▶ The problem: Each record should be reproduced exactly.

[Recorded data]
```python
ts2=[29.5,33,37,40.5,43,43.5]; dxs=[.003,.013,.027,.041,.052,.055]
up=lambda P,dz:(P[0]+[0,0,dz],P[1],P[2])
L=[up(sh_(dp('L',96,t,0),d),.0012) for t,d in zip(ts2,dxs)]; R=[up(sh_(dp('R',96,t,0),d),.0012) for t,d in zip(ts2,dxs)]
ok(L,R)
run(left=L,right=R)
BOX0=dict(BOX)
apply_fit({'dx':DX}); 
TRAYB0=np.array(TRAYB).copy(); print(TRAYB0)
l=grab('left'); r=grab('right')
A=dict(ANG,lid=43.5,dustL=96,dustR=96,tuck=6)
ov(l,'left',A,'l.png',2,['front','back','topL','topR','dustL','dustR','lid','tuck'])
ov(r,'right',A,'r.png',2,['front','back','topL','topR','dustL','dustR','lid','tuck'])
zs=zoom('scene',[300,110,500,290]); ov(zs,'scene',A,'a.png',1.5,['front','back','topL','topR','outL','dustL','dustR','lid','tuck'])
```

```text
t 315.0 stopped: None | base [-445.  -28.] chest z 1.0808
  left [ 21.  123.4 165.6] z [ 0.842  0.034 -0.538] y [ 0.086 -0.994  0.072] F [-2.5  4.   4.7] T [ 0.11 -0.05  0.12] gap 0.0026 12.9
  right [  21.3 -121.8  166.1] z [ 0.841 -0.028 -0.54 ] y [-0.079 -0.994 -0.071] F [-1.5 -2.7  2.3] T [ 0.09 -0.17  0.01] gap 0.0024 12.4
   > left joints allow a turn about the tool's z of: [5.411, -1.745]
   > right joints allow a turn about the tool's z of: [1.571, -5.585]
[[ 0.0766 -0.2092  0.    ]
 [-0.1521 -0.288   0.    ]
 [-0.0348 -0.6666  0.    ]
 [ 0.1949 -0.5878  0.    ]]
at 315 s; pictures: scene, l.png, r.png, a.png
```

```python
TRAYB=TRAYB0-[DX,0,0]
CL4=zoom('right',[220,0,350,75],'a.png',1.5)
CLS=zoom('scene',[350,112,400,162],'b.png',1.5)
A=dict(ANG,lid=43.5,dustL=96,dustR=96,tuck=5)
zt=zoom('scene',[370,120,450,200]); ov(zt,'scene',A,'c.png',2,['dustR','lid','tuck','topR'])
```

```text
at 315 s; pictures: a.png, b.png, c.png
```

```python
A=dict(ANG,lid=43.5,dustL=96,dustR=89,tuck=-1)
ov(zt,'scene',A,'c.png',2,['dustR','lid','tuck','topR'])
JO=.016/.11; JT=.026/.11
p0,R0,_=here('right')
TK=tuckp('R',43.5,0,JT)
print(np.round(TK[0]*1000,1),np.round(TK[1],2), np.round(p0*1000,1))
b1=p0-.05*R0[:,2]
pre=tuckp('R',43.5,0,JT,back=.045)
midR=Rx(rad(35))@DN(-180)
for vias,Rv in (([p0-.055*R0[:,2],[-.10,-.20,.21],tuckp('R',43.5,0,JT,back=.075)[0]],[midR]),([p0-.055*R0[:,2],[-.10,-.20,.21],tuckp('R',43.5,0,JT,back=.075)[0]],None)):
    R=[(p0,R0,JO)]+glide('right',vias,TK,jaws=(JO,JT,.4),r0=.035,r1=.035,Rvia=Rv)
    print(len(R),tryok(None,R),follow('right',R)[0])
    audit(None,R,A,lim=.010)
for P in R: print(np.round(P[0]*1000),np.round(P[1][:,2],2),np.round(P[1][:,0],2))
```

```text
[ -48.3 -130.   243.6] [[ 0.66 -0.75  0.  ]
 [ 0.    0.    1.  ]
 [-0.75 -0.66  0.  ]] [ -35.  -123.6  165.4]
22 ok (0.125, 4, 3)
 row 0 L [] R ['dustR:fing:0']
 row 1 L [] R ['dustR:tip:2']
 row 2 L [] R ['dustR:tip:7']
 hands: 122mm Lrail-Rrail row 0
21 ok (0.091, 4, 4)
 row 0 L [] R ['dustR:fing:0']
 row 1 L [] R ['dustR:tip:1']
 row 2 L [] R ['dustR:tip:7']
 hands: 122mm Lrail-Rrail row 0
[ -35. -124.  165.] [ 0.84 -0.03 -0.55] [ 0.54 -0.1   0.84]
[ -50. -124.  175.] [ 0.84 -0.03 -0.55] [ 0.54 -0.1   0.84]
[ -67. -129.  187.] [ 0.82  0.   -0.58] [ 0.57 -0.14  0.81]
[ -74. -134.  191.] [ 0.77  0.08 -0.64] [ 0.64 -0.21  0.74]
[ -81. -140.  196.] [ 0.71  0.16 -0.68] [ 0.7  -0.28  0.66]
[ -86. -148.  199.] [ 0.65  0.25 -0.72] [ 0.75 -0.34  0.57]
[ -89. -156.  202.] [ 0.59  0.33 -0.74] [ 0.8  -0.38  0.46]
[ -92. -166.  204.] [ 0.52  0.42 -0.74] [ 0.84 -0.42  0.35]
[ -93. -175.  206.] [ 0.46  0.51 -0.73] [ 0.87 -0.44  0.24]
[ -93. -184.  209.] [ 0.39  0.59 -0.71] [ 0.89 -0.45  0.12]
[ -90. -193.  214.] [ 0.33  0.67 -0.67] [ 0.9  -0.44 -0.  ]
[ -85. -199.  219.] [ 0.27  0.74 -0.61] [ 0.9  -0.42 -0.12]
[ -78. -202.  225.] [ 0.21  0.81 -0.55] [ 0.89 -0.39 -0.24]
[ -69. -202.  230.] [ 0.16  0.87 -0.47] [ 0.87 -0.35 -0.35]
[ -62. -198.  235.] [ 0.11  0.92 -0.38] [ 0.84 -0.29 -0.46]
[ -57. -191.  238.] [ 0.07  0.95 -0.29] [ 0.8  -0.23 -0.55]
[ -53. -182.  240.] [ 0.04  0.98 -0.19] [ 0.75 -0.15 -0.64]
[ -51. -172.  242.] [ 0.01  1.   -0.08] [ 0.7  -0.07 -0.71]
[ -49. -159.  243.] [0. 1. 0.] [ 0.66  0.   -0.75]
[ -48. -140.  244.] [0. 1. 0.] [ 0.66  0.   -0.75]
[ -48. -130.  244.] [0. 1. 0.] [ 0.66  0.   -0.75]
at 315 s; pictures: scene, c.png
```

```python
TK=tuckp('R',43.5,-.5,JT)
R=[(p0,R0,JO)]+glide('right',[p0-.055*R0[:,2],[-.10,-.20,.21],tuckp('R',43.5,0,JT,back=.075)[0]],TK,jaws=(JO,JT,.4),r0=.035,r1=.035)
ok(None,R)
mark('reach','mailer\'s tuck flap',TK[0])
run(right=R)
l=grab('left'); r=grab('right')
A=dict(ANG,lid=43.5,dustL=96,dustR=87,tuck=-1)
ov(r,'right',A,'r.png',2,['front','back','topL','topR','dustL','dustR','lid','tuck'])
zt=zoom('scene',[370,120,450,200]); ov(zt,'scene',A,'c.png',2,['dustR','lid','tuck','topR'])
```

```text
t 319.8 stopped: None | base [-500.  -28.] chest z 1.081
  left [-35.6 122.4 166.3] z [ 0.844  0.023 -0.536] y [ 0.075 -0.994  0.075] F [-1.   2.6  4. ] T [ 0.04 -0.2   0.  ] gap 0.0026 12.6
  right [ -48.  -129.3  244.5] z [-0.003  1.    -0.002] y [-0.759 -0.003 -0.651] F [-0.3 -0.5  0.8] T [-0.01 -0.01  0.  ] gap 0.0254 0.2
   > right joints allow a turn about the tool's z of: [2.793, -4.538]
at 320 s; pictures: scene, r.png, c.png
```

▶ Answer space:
```python
ts2=[29.5,33,37,40.5,43,43.5]; dxs=[.003,.013,.027,.041,.052,.055]
up=lambda P,dz:(P[0]+[0,0,dz],P[1],P[2])
L=[up(sh_(dp('L',96,t,0),d),.0012) for t,d in zip(ts2,dxs)]; R=[up(sh_(dp('R',96,t,0),d),.0012) for t,d in zip(ts2,dxs)]
ok(L,R)
run(left=L,right=R)
BOX0=dict(BOX)
apply_fit({'dx':DX}); 
TRAYB0=np.array(TRAYB).copy(); print(TRAYB0)
l=grab('left'); r=grab('right')
A=dict(ANG,lid=43.5,dustL=96,dustR=96,tuck=6)
ov(l,'left',A,'l.png',2,['front','back','topL','topR','dustL','dustR','lid','tuck'])
ov(r,'right',A,'r.png',2,['front','back','topL','topR','dustL','dustR','lid','tuck'])
zs=zoom('scene',[300,110,500,290]); ov(zs,'scene',A,'a.png',1.5,['front','back','topL','topR','outL','dustL','dustR','lid','tuck'])
```

```text
t 315.0 stopped: None | base [-445.  -28.] chest z 1.0808
  left [ 21.  123.4 165.6] z [ 0.842  0.034 -0.538] y [ 0.086 -0.994  0.072] F [-2.5  4.   4.7] T [ 0.11 -0.05  0.12] gap 0.0026 12.9
  right [  21.3 -121.8  166.1] z [ 0.841 -0.028 -0.54 ] y [-0.079 -0.994 -0.071] F [-1.5 -2.7  2.3] T [ 0.09 -0.17  0.01] gap 0.0024 12.4
   > left joints allow a turn about the tool's z of: [5.411, -1.745]
   > right joints allow a turn about the tool's z of: [1.571, -5.585]
[[ 0.0766 -0.2092  0.    ]
 [-0.1521 -0.288   0.    ]
 [-0.0348 -0.6666  0.    ]
 [ 0.1949 -0.5878  0.    ]]
at 315 s; pictures: scene, l.png, r.png, a.png
```

```python
TRAYB=TRAYB0-[DX,0,0]
CL4=zoom('right',[220,0,350,75],'a.png',1.5)
CLS=zoom('scene',[350,112,400,162],'b.png',1.5)
A=dict(ANG,lid=43.5,dustL=96,dustR=96,tuck=5)
zt=zoom('scene',[370,120,450,200]); ov(zt,'scene',A,'c.png',2,['dustR','lid','tuck','topR'])
```

```text
at 315 s; pictures: a.png, b.png, c.png
```

```python
A=dict(ANG,lid=43.5,dustL=96,dustR=89,tuck=-1)
ov(zt,'scene',A,'c.png',2,['dustR','lid','tuck','topR'])
JO=.016/.11; JT=.026/.11
p0,R0,_=here('right')
TK=tuckp('R',43.5,0,JT)
print(np.round(TK[0]*1000,1),np.round(TK[1],2), np.round(p0*1000,1))
b1=p0-.05*R0[:,2]
pre=tuckp('R',43.5,0,JT,back=.045)
midR=Rx(rad(35))@DN(-180)
for vias,Rv in (([p0-.055*R0[:,2],[-.10,-.20,.21],tuckp('R',43.5,0,JT,back=.075)[0]],[midR]),([p0-.055*R0[:,2],[-.10,-.20,.21],tuckp('R',43.5,0,JT,back=.075)[0]],None)):
    R=[(p0,R0,JO)]+glide('right',vias,TK,jaws=(JO,JT,.4),r0=.035,r1=.035,Rvia=Rv)
    print(len(R),tryok(None,R),follow('right',R)[0])
    audit(None,R,A,lim=.010)
for P in R: print(np.round(P[0]*1000),np.round(P[1][:,2],2),np.round(P[1][:,0],2))
```

```text
[ -48.3 -130.   243.6] [[ 0.66 -0.75  0.  ]
 [ 0.    0.    1.  ]
 [-0.75 -0.66  0.  ]] [ -35.  -123.6  165.4]
22 ok (0.125, 4, 3)
 row 0 L [] R ['dustR:fing:0']
 row 1 L [] R ['dustR:tip:2']
 row 2 L [] R ['dustR:tip:7']
 hands: 122mm Lrail-Rrail row 0
21 ok (0.091, 4, 4)
 row 0 L [] R ['dustR:fing:0']
 row 1 L [] R ['dustR:tip:1']
 row 2 L [] R ['dustR:tip:7']
 hands: 122mm Lrail-Rrail row 0
[ -35. -124.  165.] [ 0.84 -0.03 -0.55] [ 0.54 -0.1   0.84]
[ -50. -124.  175.] [ 0.84 -0.03 -0.55] [ 0.54 -0.1   0.84]
[ -67. -129.  187.] [ 0.82  0.   -0.58] [ 0.57 -0.14  0.81]
[ -74. -134.  191.] [ 0.77  0.08 -0.64] [ 0.64 -0.21  0.74]
[ -81. -140.  196.] [ 0.71  0.16 -0.68] [ 0.7  -0.28  0.66]
[ -86. -148.  199.] [ 0.65  0.25 -0.72] [ 0.75 -0.34  0.57]
[ -89. -156.  202.] [ 0.59  0.33 -0.74] [ 0.8  -0.38  0.46]
[ -92. -166.  204.] [ 0.52  0.42 -0.74] [ 0.84 -0.42  0.35]
[ -93. -175.  206.] [ 0.46  0.51 -0.73] [ 0.87 -0.44  0.24]
[ -93. -184.  209.] [ 0.39  0.59 -0.71] [ 0.89 -0.45  0.12]
[ -90. -193.  214.] [ 0.33  0.67 -0.67] [ 0.9  -0.44 -0.  ]
[ -85. -199.  219.] [ 0.27  0.74 -0.61] [ 0.9  -0.42 -0.12]
[ -78. -202.  225.] [ 0.21  0.81 -0.55] [ 0.89 -0.39 -0.24]
[ -69. -202.  230.] [ 0.16  0.87 -0.47] [ 0.87 -0.35 -0.35]
[ -62. -198.  235.] [ 0.11  0.92 -0.38] [ 0.84 -0.29 -0.46]
[ -57. -191.  238.] [ 0.07  0.95 -0.29] [ 0.8  -0.23 -0.55]
[ -53. -182.  240.] [ 0.04  0.98 -0.19] [ 0.75 -0.15 -0.64]
[ -51. -172.  242.] [ 0.01  1.   -0.08] [ 0.7  -0.07 -0.71]
[ -49. -159.  243.] [0. 1. 0.] [ 0.66  0.   -0.75]
[ -48. -140.  244.] [0. 1. 0.] [ 0.66  0.   -0.75]
[ -48. -130.  244.] [0. 1. 0.] [ 0.66  0.   -0.75]
at 315 s; pictures: scene, c.png
```

```python
TK=tuckp('R',43.5,-.5,JT)
R=[(p0,R0,JO)]+glide('right',[p0-.055*R0[:,2],[-.10,-.20,.21],tuckp('R',43.5,0,JT,back=.075)[0]],TK,jaws=(JO,JT,.4),r0=.035,r1=.035)
ok(None,R)
mark('reach','mailer\'s tuck flap',TK[0])
run(right=R)
l=grab('left'); r=grab('right')
A=dict(ANG,lid=43.5,dustL=96,dustR=87,tuck=-1)
ov(r,'right',A,'r.png',2,['front','back','topL','topR','dustL','dustR','lid','tuck'])
zt=zoom('scene',[370,120,450,200]); ov(zt,'scene',A,'c.png',2,['dustR','lid','tuck','topR'])
```

```text
t 319.8 stopped: None | base [-500.  -28.] chest z 1.081
  left [-35.6 122.4 166.3] z [ 0.844  0.023 -0.536] y [ 0.075 -0.994  0.075] F [-1.   2.6  4. ] T [ 0.04 -0.2   0.  ] gap 0.0026 12.6
  right [ -48.  -129.3  244.5] z [-0.003  1.    -0.002] y [-0.759 -0.003 -0.651] F [-0.3 -0.5  0.8] T [-0.01 -0.01  0.  ] gap 0.0254 0.2
   > right joints allow a turn about the tool's z of: [2.793, -4.538]
at 320 s; pictures: scene, r.png, c.png
```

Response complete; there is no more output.